Tehiyah Day School in El Cerrito, Calif., had a problem.
Like many Jewish day schools throughout North America, Tehiyah has plenty of students from lower-income families and a number from affluent ones. But it couldn’t seem to recruit and retain many middle-class students, even as it devoted increasing amounts to financial aid.
Middle-class parents “felt they wouldn’t be considered for financial aid or were just on the border of whether they could get aid,” said Bathea James, Tehiyah’s head of school. “For many who felt they were reasonably financially successful, to fill out a financial aid form just wasn’t something they’d be willing to consider.”
So last year, James tried a new strategy: Instead of posting a single tuition price and urging those who couldn’t afford it to apply for a scholarship, the school now posts a tuition range, from $7,950 to $22,450 for the 2014-15 academic year.
Known as indexed tuition, the plan permits parents to pay reduced tuition. To qualify for lower amounts, parents still must submit financial forms not entirely unlike what was required in the old aid application.
So the change is more about presentation than substance. But James said something about the system feels different.
“It’s a door opener for middle-income families,” she said. “They say if it’s based on what I can afford, let’s at least have a look at it.”
In response to mounting concerns about the increasing affordability of Jewish education, day schools across North America are experimenting with new approaches to tuition and financial aid.
Some, like Oakland Hebrew Day School in California, have introduced indexed tuition models, sometimes also referred to as “flex” or “sliding scale” tuition. Others have moved to cap tuition as a percentage of family income.
The Solomon Schechter School of Greater Boston launched its iCap program in the 2012-13 term that guarantees a family will never be required to spend more than 15 percent of its household income on tuition. It means families with incomes as high as $400,000 — more than four times the median household income in Massachusetts — can still be eligible for financial aid if they have three or more children enrolled and have assets under a certain threshold.
As with Tehiyah’s indexed tuition, iCap isn’t actually costing the school any more money; most families would receive similar assistance had they applied for financial aid under the traditional system. But it does help with sticker shock, particularly for families who by national standards are far from poor but still struggle to cover the cost of a Jewish day school education.
“Most families in that high-end income bracket don’t even imagine they would qualify for a scholarship,” said Dan Perla, program officer for day school finance at the Avi Chai Foundation. The iCap program, he said, “makes it really easy and really transparent.”

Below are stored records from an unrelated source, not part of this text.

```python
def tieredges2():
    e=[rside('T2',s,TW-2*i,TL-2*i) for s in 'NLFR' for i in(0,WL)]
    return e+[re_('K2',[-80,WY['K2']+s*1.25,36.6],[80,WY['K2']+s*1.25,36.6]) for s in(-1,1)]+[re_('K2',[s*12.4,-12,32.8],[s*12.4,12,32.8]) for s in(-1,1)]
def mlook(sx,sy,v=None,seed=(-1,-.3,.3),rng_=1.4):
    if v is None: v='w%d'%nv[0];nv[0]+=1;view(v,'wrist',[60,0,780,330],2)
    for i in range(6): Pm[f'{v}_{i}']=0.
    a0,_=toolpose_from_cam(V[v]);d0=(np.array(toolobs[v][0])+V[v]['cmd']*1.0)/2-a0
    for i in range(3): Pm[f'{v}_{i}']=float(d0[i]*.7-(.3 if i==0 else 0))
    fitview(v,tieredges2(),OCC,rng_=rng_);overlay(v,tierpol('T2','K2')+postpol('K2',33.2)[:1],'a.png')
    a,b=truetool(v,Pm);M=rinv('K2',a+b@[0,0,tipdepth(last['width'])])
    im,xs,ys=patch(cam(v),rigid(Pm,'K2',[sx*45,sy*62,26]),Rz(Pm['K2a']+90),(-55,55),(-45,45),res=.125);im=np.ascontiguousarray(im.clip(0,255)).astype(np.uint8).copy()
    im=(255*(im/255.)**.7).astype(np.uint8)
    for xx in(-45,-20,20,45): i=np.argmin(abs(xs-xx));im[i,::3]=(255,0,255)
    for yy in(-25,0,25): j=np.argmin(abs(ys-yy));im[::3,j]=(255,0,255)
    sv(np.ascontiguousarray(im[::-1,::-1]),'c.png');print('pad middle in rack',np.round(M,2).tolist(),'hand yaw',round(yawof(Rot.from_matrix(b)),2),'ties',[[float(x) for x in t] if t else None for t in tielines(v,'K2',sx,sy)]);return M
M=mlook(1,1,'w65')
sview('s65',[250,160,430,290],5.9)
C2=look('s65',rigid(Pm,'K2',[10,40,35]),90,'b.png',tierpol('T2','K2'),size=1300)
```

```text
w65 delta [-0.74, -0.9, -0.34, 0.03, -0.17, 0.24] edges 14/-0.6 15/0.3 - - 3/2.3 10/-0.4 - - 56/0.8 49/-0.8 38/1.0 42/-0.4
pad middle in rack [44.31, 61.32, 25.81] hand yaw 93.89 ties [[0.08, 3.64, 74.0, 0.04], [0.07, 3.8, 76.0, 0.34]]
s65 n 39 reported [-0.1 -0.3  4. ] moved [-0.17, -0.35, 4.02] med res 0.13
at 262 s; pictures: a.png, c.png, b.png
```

Another Boston school, Maimonides, is introducing a version of the program next year. And the Avi Chai Foundation is helping two other day schools — Beit Rabban in Manhattan and the Robbins Hebrew Academy in Toronto — pilot similar efforts.

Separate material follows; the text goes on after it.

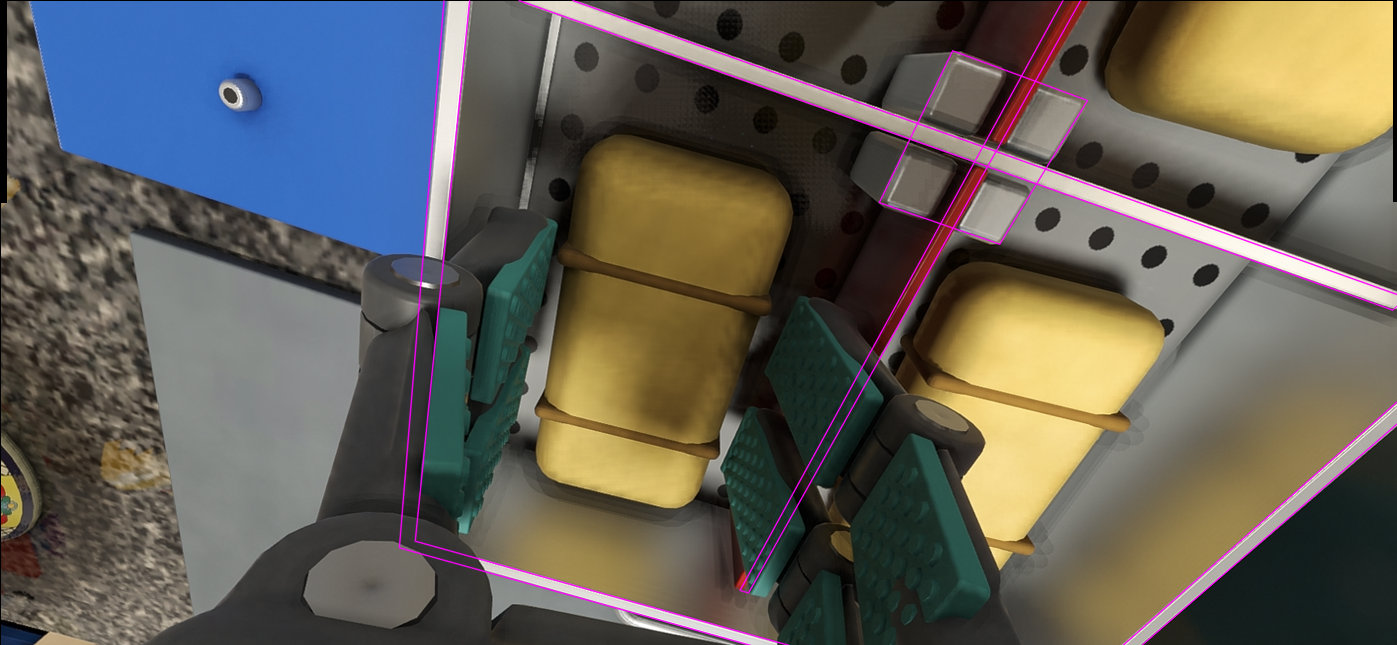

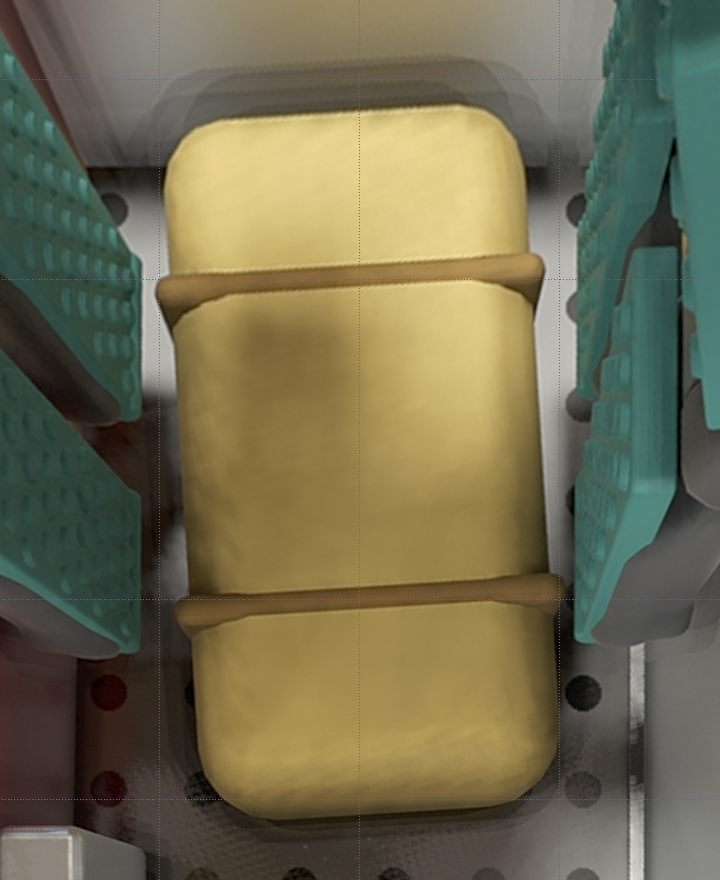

Some schools are developing elaborate and sometimes costly discounts designed not just to attract new families but also to reduce attrition.
Hillel Day School in suburban Detroit is launching a “tuition subvention” program in 2014-15 that provides a tuition credit to each student that increases by $1,000 each year they stay in the school, regardless of family income.

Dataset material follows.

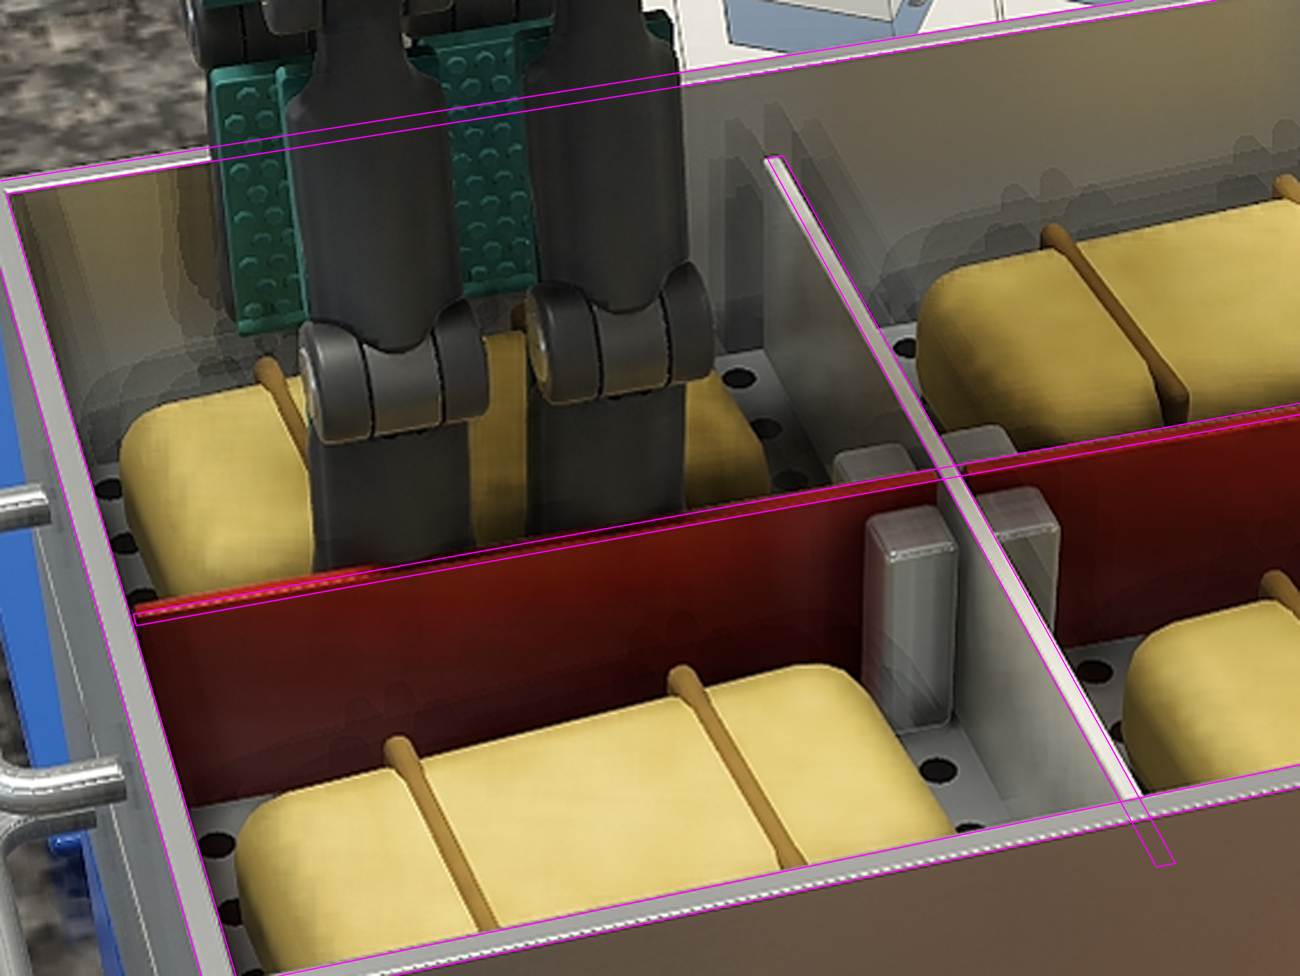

Milwaukee Day School tried a similar approach, offering tuition discounts that continue each year a student remains in the school. The strategy resulted in the enrollment of 55 new students last year — one of the largest increases ever seen by the school, according to Head of School Brian King.
But the incentive, which was a one-time offer available only to students enrolled at the school during the 2012-13 academic year, failed to arrest the school’s long-term decline in enrollment. The school currently has 190 students, down from last year’s 208.
One approach Perla and other experts generally discourage is across-the-board tuition cuts, which they say can be financially unsustainable and do not lead to long-term enrollment gains. A recent study of 200 schools conducted by Measuring Success, a consulting firm specializing in data analysis for non-profits, found that contrary to conventional wisdom, raising tuition does not lead to decreased enrollment.